Proof

Show that, for all integers n, if 5n is odd, then n is odd.
What type of proof technique did you use?

I used a contrapositive proof.

Contrapositive: If n is even then 5n is even.

If n is even then there exists a k \in \mathbb{Z} such that n = 2k
Using this assumption, 5n = 2 * 5k, and any number multiplied by two is an even number, so 5n is even.
This means the contrapositive is true, so the original claim is true as well.

Using the contrapositive: For all integers n, if n is even, then 5n is even.
So if n is even, then there exists k as an element of all real numbers such that n = 2k.
Thus 5n = 5(2k), and any number multiplied by an even integer (2k) is even.
So 5n is even which means this statement is true and if the contrapositive is true, then the original claim must be true.

Assume 5n is odd, n\in \mathbb{Z}, and that n is even.
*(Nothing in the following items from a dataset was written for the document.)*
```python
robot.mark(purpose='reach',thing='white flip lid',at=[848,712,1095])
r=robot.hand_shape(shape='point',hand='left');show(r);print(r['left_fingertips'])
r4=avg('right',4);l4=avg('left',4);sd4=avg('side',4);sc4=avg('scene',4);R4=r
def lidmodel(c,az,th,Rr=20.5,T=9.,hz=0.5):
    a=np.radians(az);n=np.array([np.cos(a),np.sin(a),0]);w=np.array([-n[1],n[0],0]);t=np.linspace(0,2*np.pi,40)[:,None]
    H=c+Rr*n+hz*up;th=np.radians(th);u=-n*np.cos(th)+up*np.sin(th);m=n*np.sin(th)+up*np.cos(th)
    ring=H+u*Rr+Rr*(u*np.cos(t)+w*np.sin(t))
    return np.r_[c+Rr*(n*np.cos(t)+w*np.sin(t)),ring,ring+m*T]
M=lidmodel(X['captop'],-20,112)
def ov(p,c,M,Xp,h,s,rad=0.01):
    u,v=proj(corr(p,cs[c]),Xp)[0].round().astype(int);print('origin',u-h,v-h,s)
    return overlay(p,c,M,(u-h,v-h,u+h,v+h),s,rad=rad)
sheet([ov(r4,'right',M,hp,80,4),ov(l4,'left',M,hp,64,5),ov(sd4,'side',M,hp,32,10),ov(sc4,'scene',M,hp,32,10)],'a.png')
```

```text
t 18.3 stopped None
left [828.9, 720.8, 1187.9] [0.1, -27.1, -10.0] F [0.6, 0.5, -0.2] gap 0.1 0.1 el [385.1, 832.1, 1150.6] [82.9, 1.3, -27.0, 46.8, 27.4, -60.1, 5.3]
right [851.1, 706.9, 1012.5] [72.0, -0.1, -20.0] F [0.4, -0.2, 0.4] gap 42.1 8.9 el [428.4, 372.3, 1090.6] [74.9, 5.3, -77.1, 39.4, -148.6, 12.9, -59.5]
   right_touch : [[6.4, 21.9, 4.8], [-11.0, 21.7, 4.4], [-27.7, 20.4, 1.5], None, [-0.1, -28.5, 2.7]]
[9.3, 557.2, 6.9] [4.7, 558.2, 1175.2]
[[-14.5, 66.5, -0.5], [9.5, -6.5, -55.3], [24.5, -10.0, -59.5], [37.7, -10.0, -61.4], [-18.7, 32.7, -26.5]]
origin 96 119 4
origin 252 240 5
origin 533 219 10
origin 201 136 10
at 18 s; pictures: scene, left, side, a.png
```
If n is even then by definition n = 2k such that \exists k\in\mathbb{Z}. So we have 5(2k)=10k pulling out a 2 we end up with 2(5k) which is even by definition so there’s no way 5n can be odd if n is even. Therefore the original statement stands.

proof by contradiction

I’m using a contrapositive proof.
If n is even, then 5n is even.
An even number means that there exists a k∈Z, so n = 2k. Then 5n = 5 * 2k which equals 2 * 5k. This is the same form as n = 2k, so 5n must also be even.